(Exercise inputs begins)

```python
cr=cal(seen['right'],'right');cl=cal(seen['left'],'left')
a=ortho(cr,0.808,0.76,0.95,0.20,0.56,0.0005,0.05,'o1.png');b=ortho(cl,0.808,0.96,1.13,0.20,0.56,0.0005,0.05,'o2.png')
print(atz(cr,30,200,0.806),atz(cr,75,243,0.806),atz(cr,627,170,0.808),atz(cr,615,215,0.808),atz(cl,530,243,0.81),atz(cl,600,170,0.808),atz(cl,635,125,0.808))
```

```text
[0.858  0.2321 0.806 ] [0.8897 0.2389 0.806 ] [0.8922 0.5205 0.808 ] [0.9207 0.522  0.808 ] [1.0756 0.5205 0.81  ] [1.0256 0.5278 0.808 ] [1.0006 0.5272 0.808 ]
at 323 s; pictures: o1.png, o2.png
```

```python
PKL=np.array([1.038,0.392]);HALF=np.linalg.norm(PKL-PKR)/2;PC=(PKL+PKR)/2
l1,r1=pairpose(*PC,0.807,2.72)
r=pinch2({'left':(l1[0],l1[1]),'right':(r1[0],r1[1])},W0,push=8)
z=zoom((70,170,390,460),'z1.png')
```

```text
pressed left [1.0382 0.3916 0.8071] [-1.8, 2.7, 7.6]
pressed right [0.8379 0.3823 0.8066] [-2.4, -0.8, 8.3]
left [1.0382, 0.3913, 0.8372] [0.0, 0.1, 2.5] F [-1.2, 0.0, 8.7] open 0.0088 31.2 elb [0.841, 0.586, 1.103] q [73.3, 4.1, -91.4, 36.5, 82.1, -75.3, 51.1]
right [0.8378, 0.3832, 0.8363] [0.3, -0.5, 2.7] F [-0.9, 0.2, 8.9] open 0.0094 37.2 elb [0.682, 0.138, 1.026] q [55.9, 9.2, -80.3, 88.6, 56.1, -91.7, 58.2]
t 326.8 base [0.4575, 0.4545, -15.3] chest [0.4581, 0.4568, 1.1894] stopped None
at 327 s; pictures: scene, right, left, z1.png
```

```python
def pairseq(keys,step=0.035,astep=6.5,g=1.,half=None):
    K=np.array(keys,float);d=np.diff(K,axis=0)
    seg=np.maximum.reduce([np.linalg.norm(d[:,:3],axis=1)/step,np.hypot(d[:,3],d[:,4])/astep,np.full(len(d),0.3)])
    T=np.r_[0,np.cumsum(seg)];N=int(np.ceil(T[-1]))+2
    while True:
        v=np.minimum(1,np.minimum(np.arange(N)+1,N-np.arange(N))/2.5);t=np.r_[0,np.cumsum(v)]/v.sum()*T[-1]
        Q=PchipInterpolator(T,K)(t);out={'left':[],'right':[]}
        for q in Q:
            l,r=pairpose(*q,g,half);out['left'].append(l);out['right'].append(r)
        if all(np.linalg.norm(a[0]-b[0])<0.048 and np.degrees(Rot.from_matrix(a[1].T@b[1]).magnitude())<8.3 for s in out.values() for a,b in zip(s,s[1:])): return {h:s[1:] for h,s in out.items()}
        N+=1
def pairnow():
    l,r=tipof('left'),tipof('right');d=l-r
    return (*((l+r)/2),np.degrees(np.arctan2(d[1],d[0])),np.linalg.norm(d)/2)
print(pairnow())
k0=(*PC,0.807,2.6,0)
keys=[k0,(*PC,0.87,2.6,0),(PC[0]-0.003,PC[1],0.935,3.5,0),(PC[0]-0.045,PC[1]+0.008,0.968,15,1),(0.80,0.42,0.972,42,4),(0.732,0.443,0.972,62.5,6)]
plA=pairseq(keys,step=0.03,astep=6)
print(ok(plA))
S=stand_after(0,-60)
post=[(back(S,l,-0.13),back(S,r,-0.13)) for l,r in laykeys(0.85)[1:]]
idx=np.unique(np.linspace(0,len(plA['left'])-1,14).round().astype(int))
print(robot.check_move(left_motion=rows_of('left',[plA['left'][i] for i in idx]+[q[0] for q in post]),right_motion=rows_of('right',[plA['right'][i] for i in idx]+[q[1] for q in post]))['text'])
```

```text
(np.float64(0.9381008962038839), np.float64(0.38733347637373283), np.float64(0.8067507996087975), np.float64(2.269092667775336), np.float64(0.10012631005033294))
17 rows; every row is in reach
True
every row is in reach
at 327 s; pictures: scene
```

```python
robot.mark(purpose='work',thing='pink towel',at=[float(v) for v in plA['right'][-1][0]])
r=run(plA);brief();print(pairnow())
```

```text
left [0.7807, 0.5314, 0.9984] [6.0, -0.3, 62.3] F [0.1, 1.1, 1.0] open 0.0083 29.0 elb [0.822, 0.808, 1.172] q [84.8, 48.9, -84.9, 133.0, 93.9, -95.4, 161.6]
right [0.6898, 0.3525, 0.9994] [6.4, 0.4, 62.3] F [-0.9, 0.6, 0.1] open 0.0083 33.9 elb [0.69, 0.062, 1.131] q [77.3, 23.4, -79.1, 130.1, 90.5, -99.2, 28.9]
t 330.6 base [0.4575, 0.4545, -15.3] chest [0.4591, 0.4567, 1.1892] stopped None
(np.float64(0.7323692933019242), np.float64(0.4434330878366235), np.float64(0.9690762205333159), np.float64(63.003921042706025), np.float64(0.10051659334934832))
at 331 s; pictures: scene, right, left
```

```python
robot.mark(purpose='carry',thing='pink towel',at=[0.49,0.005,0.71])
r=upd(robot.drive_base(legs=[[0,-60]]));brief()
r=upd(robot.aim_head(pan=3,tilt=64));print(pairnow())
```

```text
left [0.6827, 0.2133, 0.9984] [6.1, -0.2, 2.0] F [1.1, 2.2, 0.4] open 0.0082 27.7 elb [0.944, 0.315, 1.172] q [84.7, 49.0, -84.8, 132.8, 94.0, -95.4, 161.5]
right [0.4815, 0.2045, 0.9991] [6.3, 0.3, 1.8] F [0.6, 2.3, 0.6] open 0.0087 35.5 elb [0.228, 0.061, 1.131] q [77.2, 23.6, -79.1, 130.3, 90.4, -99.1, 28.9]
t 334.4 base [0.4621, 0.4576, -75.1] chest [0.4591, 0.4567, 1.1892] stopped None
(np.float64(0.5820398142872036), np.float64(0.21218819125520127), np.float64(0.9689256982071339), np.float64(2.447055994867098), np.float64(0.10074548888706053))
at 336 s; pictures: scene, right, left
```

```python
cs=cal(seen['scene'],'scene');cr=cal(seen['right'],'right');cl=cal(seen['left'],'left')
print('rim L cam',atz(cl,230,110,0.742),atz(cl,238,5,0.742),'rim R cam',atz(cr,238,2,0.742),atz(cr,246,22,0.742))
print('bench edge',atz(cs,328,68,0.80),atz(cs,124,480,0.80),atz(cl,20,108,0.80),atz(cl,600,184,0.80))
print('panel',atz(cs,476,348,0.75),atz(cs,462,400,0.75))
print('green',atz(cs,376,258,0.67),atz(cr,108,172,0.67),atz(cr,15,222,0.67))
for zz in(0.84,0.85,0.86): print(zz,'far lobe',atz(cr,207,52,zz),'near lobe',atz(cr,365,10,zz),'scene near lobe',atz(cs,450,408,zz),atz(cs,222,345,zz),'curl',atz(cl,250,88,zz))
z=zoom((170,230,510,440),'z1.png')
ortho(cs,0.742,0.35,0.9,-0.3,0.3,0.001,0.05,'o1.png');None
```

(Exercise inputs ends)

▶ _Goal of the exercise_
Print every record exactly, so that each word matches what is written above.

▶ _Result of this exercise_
```python
cr=cal(seen['right'],'right');cl=cal(seen['left'],'left')
a=ortho(cr,0.808,0.76,0.95,0.20,0.56,0.0005,0.05,'o1.png');b=ortho(cl,0.808,0.96,1.13,0.20,0.56,0.0005,0.05,'o2.png')
print(atz(cr,30,200,0.806),atz(cr,75,243,0.806),atz(cr,627,170,0.808),atz(cr,615,215,0.808),atz(cl,530,243,0.81),atz(cl,600,170,0.808),atz(cl,635,125,0.808))
```

```text
[0.858  0.2321 0.806 ] [0.8897 0.2389 0.806 ] [0.8922 0.5205 0.808 ] [0.9207 0.522  0.808 ] [1.0756 0.5205 0.81  ] [1.0256 0.5278 0.808 ] [1.0006 0.5272 0.808 ]
at 323 s; pictures: o1.png, o2.png
```

```python
PKL=np.array([1.038,0.392]);HALF=np.linalg.norm(PKL-PKR)/2;PC=(PKL+PKR)/2
l1,r1=pairpose(*PC,0.807,2.72)
r=pinch2({'left':(l1[0],l1[1]),'right':(r1[0],r1[1])},W0,push=8)
z=zoom((70,170,390,460),'z1.png')
```

```text
pressed left [1.0382 0.3916 0.8071] [-1.8, 2.7, 7.6]
pressed right [0.8379 0.3823 0.8066] [-2.4, -0.8, 8.3]
left [1.0382, 0.3913, 0.8372] [0.0, 0.1, 2.5] F [-1.2, 0.0, 8.7] open 0.0088 31.2 elb [0.841, 0.586, 1.103] q [73.3, 4.1, -91.4, 36.5, 82.1, -75.3, 51.1]
right [0.8378, 0.3832, 0.8363] [0.3, -0.5, 2.7] F [-0.9, 0.2, 8.9] open 0.0094 37.2 elb [0.682, 0.138, 1.026] q [55.9, 9.2, -80.3, 88.6, 56.1, -91.7, 58.2]
t 326.8 base [0.4575, 0.4545, -15.3] chest [0.4581, 0.4568, 1.1894] stopped None
at 327 s; pictures: scene, right, left, z1.png
```

```python
def pairseq(keys,step=0.035,astep=6.5,g=1.,half=None):
    K=np.array(keys,float);d=np.diff(K,axis=0)
    seg=np.maximum.reduce([np.linalg.norm(d[:,:3],axis=1)/step,np.hypot(d[:,3],d[:,4])/astep,np.full(len(d),0.3)])
    T=np.r_[0,np.cumsum(seg)];N=int(np.ceil(T[-1]))+2
    while True:
        v=np.minimum(1,np.minimum(np.arange(N)+1,N-np.arange(N))/2.5);t=np.r_[0,np.cumsum(v)]/v.sum()*T[-1]
        Q=PchipInterpolator(T,K)(t);out={'left':[],'right':[]}
        for q in Q:
            l,r=pairpose(*q,g,half);out['left'].append(l);out['right'].append(r)
        if all(np.linalg.norm(a[0]-b[0])<0.048 and np.degrees(Rot.from_matrix(a[1].T@b[1]).magnitude())<8.3 for s in out.values() for a,b in zip(s,s[1:])): return {h:s[1:] for h,s in out.items()}
        N+=1
def pairnow():
    l,r=tipof('left'),tipof('right');d=l-r
    return (*((l+r)/2),np.degrees(np.arctan2(d[1],d[0])),np.linalg.norm(d)/2)
print(pairnow())
k0=(*PC,0.807,2.6,0)
keys=[k0,(*PC,0.87,2.6,0),(PC[0]-0.003,PC[1],0.935,3.5,0),(PC[0]-0.045,PC[1]+0.008,0.968,15,1),(0.80,0.42,0.972,42,4),(0.732,0.443,0.972,62.5,6)]
plA=pairseq(keys,step=0.03,astep=6)
print(ok(plA))
S=stand_after(0,-60)
post=[(back(S,l,-0.13),back(S,r,-0.13)) for l,r in laykeys(0.85)[1:]]
idx=np.unique(np.linspace(0,len(plA['left'])-1,14).round().astype(int))
print(robot.check_move(left_motion=rows_of('left',[plA['left'][i] for i in idx]+[q[0] for q in post]),right_motion=rows_of('right',[plA['right'][i] for i in idx]+[q[1] for q in post]))['text'])
```

```text
(np.float64(0.9381008962038839), np.float64(0.38733347637373283), np.float64(0.8067507996087975), np.float64(2.269092667775336), np.float64(0.10012631005033294))
17 rows; every row is in reach
True
every row is in reach
at 327 s; pictures: scene
```

```python
robot.mark(purpose='work',thing='pink towel',at=[float(v) for v in plA['right'][-1][0]])
r=run(plA);brief();print(pairnow())
```

```text
left [0.7807, 0.5314, 0.9984] [6.0, -0.3, 62.3] F [0.1, 1.1, 1.0] open 0.0083 29.0 elb [0.822, 0.808, 1.172] q [84.8, 48.9, -84.9, 133.0, 93.9, -95.4, 161.6]
right [0.6898, 0.3525, 0.9994] [6.4, 0.4, 62.3] F [-0.9, 0.6, 0.1] open 0.0083 33.9 elb [0.69, 0.062, 1.131] q [77.3, 23.4, -79.1, 130.1, 90.5, -99.2, 28.9]
t 330.6 base [0.4575, 0.4545, -15.3] chest [0.4591, 0.4567, 1.1892] stopped None
(np.float64(0.7323692933019242), np.float64(0.4434330878366235), np.float64(0.9690762205333159), np.float64(63.003921042706025), np.float64(0.10051659334934832))
at 331 s; pictures: scene, right, left
```

```python
robot.mark(purpose='carry',thing='pink towel',at=[0.49,0.005,0.71])
r=upd(robot.drive_base(legs=[[0,-60]]));brief()
r=upd(robot.aim_head(pan=3,tilt=64));print(pairnow())
```

```text
left [0.6827, 0.2133, 0.9984] [6.1, -0.2, 2.0] F [1.1, 2.2, 0.4] open 0.0082 27.7 elb [0.944, 0.315, 1.172] q [84.7, 49.0, -84.8, 132.8, 94.0, -95.4, 161.5]
right [0.4815, 0.2045, 0.9991] [6.3, 0.3, 1.8] F [0.6, 2.3, 0.6] open 0.0087 35.5 elb [0.228, 0.061, 1.131] q [77.2, 23.6, -79.1, 130.3, 90.4, -99.1, 28.9]
t 334.4 base [0.4621, 0.4576, -75.1] chest [0.4591, 0.4567, 1.1892] stopped None
(np.float64(0.5820398142872036), np.float64(0.21218819125520127), np.float64(0.9689256982071339), np.float64(2.447055994867098), np.float64(0.10074548888706053))
at 336 s; pictures: scene, right, left
```

```python
cs=cal(seen['scene'],'scene');cr=cal(seen['right'],'right');cl=cal(seen['left'],'left')
print('rim L cam',atz(cl,230,110,0.742),atz(cl,238,5,0.742),'rim R cam',atz(cr,238,2,0.742),atz(cr,246,22,0.742))
print('bench edge',atz(cs,328,68,0.80),atz(cs,124,480,0.80),atz(cl,20,108,0.80),atz(cl,600,184,0.80))
print('panel',atz(cs,476,348,0.75),atz(cs,462,400,0.75))
print('green',atz(cs,376,258,0.67),atz(cr,108,172,0.67),atz(cr,15,222,0.67))
for zz in(0.84,0.85,0.86): print(zz,'far lobe',atz(cr,207,52,zz),'near lobe',atz(cr,365,10,zz),'scene near lobe',atz(cs,450,408,zz),atz(cs,222,345,zz),'curl',atz(cl,250,88,zz))
z=zoom((170,230,510,440),'z1.png')
ortho(cs,0.742,0.35,0.9,-0.3,0.3,0.001,0.05,'o1.png');None
```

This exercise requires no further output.